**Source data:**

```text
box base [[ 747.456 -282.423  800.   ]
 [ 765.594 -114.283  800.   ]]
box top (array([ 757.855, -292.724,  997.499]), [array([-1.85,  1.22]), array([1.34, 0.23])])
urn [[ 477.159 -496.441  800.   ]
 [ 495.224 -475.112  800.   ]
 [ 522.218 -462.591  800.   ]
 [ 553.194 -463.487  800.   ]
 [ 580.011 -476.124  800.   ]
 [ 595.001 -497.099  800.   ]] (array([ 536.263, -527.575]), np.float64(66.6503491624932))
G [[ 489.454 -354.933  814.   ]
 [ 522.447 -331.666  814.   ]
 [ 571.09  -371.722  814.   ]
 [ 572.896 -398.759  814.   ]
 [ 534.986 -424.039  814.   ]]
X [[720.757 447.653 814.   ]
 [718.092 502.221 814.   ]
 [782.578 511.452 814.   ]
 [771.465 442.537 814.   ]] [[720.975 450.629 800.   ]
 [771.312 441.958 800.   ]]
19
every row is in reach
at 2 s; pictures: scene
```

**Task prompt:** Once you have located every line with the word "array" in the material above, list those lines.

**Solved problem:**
box top (array([ 757.855, -292.724,  997.499]), [array([-1.85,  1.22]), array([1.34, 0.23])])
 [ 595.001 -497.099  800.   ]] (array([ 536.263, -527.575]), np.float64(66.6503491624932))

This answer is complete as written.